Jim Canfield Value Creation chart

There are many risks in each of these areas that can slow progress and reduce profitability, which is why risk reduction is such an important part of building a healthy business. Common risks include overreliance on the owner for decision-making and relationship management, tying a large percentage of revenue to a small number of customers, and weak financial controls.

Some of our data points to the positive impact of advanced preparation that uses the Value Creation Formula. Across the 77 transactions we completed between 2012 and 2024, 87% of companies that had first pursued intentional, strategic preparation centred on the four Formula elements secured a higher purchase price than predicted estimates from a third-party valuation tool.

What does it mean for you?

The Value Creation Formula’s power lies in its wide applicability — we’ve seen positive results with everything from SaaS firms to pet food suppliers to manufacturers. It’s just a matter of applying fixes to the circumstances of a particular business.

Below are a few ways that firms in various industries might take this approach to increasing growth.

Enhance team and operations with a dynamite CTO

In manufacturing and CPG, every efficiency gain can mean more units produced at less cost. Technology often provides solutions to efficiency problems that can’t be solved any other way.

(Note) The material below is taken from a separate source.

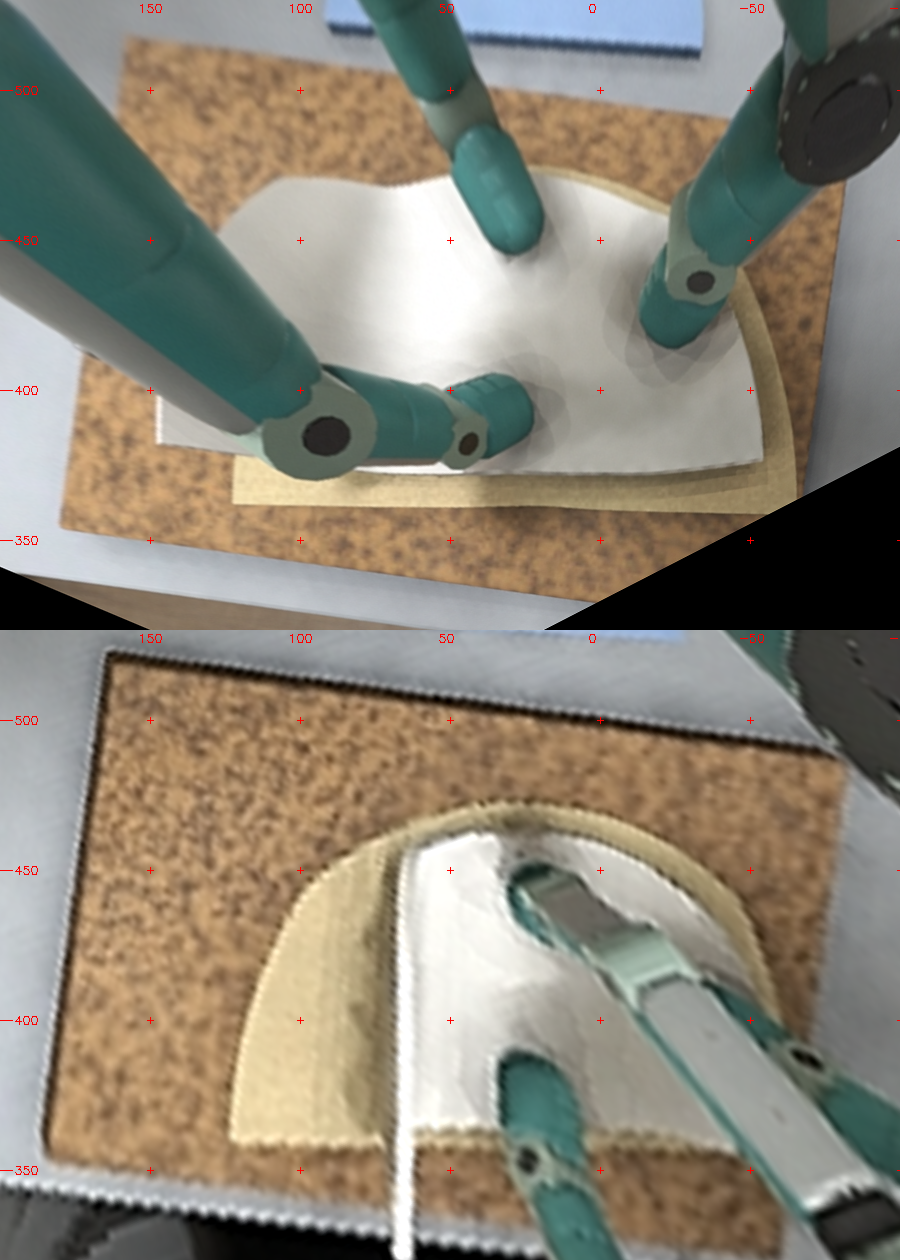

A capable chief technology officer can support broader business goals by fostering innovative R&D and implementing policies for quick and cost-effective acquisition of tech. The downstream effects of filling this C-suite chair might include upscaled operations and increased profitability.

Improve financials, operations, and growth story by tracking metrics

To know whether you’re operating at peak efficiency, you need to measure the right indicators against a set of established benchmarks.

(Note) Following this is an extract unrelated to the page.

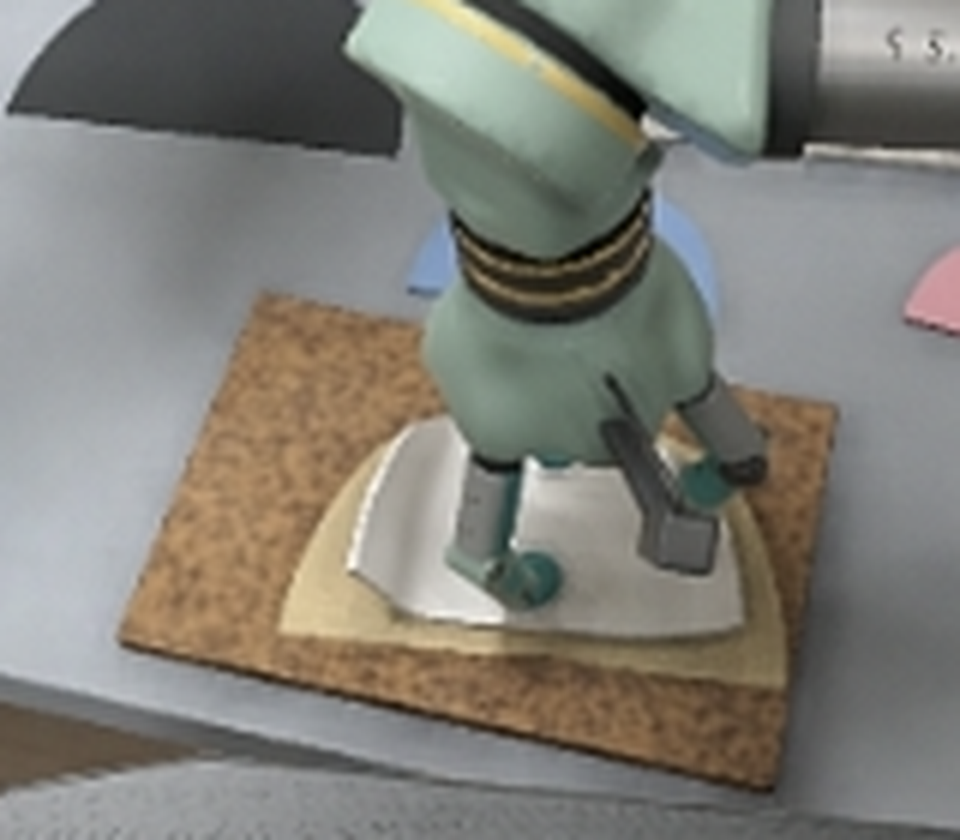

For example, SaaS leaders should ensure their companies track annual and monthly recurring revenue, churn rates, and the ratio between customer lifetime value and acquisition cost. These metrics can help chart operational effectiveness and financial health over time, which are key threads of a business’s growth story.

Data gathering and analysis are areas where technology can vastly improve both inputs and outputs — and investors love to see clean, credible data.

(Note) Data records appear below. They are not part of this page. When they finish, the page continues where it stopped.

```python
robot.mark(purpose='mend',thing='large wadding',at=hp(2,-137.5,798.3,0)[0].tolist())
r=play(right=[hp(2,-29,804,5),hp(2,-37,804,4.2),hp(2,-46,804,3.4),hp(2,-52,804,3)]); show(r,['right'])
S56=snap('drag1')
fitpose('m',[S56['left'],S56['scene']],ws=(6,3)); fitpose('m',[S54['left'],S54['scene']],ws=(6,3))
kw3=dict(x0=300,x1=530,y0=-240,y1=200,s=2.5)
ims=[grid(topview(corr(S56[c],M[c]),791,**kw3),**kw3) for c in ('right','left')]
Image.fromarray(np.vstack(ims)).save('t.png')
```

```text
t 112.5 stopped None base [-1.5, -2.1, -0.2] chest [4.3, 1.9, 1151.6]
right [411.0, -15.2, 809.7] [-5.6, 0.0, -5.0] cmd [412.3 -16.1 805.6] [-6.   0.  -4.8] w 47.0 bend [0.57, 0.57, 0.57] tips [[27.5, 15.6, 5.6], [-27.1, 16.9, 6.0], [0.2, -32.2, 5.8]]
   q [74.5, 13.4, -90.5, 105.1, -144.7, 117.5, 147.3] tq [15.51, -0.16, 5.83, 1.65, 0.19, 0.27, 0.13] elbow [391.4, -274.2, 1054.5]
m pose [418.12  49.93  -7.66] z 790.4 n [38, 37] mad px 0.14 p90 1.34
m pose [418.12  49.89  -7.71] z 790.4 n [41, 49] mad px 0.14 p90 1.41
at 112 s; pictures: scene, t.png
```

Strengthen financial controls

All companies can benefit from improved financial controls that reduce waste and decrease the chance of fraud. Important measures include monthly bank reconciliations, regular reviews of customer and vendor lists, and randomised audits of inventory and equipment at asset-heavy businesses.

Robust financial controls ensure that you get (and keep) what you pay for, and they reassure potential investors that you run a tight ship and quickly plug any leaks.

Warming up the growth engine

I encourage you to look at your own business through the Value Creation Formula lens. Are there gaps in the leadership team you could fill to ease some burden at the top? Are there any steps in the production or development processes that feel like they take too long? Have you thought about telling your company’s story in terms designed to appeal to an investor?

You’ve built a revenue-generating business from the ground up. Now consider how you might turbocharge its growth and value!